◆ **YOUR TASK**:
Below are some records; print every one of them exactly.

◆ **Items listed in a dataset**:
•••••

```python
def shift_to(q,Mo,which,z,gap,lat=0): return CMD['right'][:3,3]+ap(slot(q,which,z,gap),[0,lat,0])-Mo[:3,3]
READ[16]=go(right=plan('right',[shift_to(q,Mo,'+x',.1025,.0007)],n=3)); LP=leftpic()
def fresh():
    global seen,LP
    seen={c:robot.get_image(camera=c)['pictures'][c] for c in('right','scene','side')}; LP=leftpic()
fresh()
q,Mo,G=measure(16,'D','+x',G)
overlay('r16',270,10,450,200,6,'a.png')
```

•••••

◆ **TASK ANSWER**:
```python
def shift_to(q,Mo,which,z,gap,lat=0): return CMD['right'][:3,3]+ap(slot(q,which,z,gap),[0,lat,0])-Mo[:3,3]
READ[16]=go(right=plan('right',[shift_to(q,Mo,'+x',.1025,.0007)],n=3)); LP=leftpic()
def fresh():
    global seen,LP
    seen={c:robot.get_image(camera=c)['pictures'][c] for c in('right','scene','side')}; LP=leftpic()
fresh()
q,Mo,G=measure(16,'D','+x',G)
overlay('r16',270,10,450,200,6,'a.png')
```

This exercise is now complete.